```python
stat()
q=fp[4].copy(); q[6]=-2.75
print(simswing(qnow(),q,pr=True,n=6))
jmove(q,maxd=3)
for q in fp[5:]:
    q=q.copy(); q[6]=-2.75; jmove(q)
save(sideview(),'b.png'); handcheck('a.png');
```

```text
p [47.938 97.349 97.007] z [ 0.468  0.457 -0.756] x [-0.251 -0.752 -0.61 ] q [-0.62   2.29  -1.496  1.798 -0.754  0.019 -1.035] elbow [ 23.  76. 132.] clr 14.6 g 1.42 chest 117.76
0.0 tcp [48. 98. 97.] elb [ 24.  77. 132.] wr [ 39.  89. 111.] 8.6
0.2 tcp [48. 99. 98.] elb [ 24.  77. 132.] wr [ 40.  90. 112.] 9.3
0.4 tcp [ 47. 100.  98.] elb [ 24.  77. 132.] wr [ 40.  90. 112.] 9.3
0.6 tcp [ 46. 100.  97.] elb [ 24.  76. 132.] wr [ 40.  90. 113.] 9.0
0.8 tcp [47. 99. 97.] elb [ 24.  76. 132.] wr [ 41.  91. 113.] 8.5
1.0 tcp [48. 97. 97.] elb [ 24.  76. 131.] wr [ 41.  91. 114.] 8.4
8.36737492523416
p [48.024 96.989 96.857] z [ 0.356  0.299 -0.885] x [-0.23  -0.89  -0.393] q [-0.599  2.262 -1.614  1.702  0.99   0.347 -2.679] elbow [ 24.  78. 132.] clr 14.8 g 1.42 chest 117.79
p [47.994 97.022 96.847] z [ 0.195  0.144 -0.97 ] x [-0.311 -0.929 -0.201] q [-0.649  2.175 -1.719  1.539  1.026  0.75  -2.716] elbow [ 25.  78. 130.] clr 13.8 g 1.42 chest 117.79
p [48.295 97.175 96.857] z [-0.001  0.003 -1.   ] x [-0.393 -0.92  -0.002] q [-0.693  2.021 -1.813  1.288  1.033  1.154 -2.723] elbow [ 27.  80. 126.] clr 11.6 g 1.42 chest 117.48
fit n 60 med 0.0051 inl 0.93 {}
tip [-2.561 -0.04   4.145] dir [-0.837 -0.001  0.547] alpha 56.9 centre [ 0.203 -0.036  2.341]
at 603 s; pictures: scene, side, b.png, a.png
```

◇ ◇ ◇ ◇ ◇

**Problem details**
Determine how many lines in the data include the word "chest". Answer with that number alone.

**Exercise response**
4